なぜ今話題?
作詞家の橋本淳さんが5月21日に肝硬変のため86歳で逝去されたことが報じられ、SNSで追悼の声が相次いでいるんです。アニメ「ルパン三世」の公式アカウントも「映画『ルパン三世 カリオストロの城』主題歌『炎のたからもの』を作詞いただいた」と感謝のメッセージを投稿。昭和の音楽シーンを支えた大物作詞家の訃報に、音楽ファンから惜しむ声が続々と上がっているんですよね。

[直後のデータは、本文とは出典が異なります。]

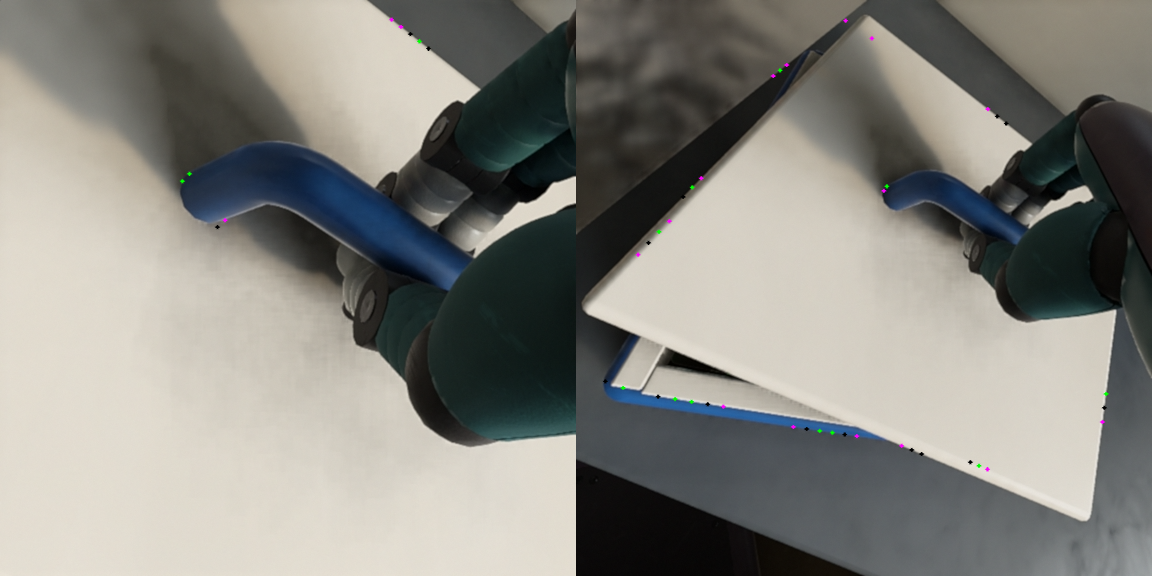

橋本淳さんは生涯で2000曲以上の歌詞を手がけた、まさに「最も売れたGS作詞家」と呼ばれる存在なんです。いしだあゆみさんとのエピソードも語り継がれており、その功績は日本のポップスの歴史そのものと言えるほどなんですよ。
注目のポイント
橋本淳さんの名前を聞いてもピンとこない人も多いかもしれません。でも「ブルー・ライト・ヨコハマ」「亜麻色の髪の乙女」「銀河鉄道999」(TV版)といった曲名を聞けば、あの懐かしいメロディが頭に流れ込んでくるんじゃないでしょうか。これら全部が橋本淳さんの作詞なんです。さらには冒頭で紹介した「ルパン三世 カリオストロの城」の「炎のたからもの」までもが。つまり、世代を超えて愛される数々の名曲の数々が、すべてこの人の手によって生み出されていたわけなんですよね。

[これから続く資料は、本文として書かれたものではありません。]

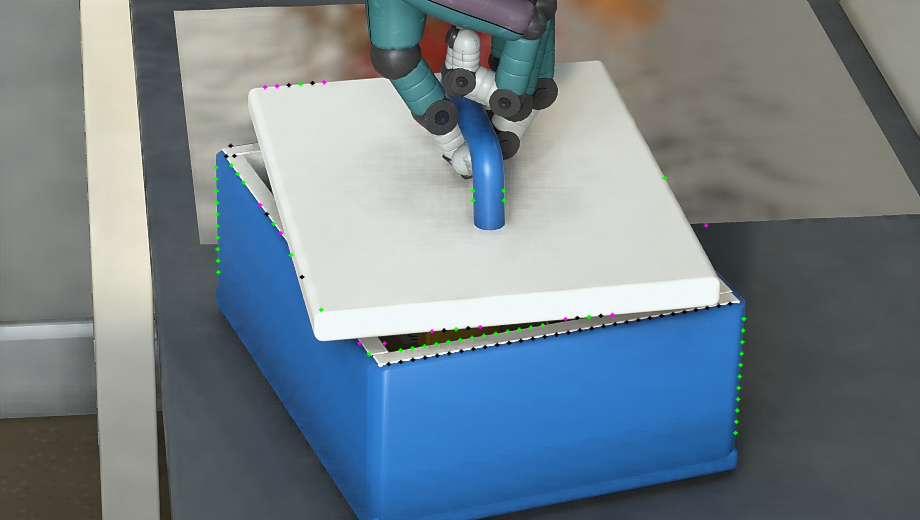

1960年代のグループサウンズ(GS)ブームの時代から、その後の歌謡曲まで、時代とともに音楽の流れを見守ってきたのが橋本淳さんなんです。当時の多くのバンドが洋楽カバーは上手くても、オリジナル曲を作ると歌謡曲になってしまうというジレンマを抱えていた中で、橋本淳さんはそうした時代の空気を巧みに歌詞に込めていったんですよ。例えば、1969年に内田裕也とザ・フラワーズが発表した「ファンタジック・ガール」も、メロディは歌謡曲的でありながらも、当時の時代性を表現する歌詞で聴き手の心をつかんでいたんです。

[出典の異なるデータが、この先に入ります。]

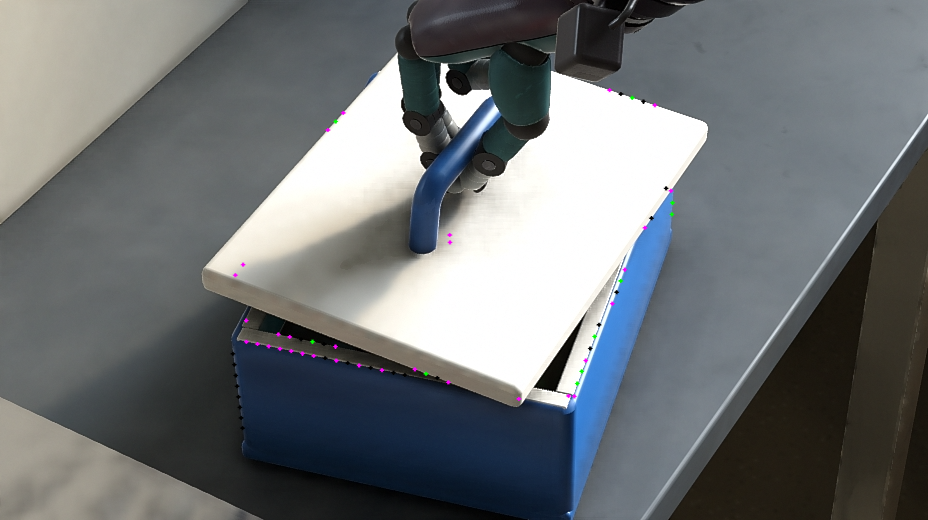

SNS上では、橋本淳さんの作風を「第三京浜歌謡」や「ドライブもの」と表現する声も上がっているんです。これは夜間のドライブシーンで耳にしたい、ちょっと寂しくもポップなメロディという意味なんだと思われます。つまり、橋本淳さんが生み出した歌詞は、単なる歌謡曲の枠を超えて、日本の情景や空気感そのものを表現していた、ということなんですよね。
2000曲以上という数字からも分かるように、橋本淳さんの仕事量は尋常ではありませんでした。これは毎日毎日、新しい歌詞を書き続けなければ達成できない記録なんです。昭和という時代が求めた音楽に、橋本淳さんはずっと寄り添い続けていたんですよね。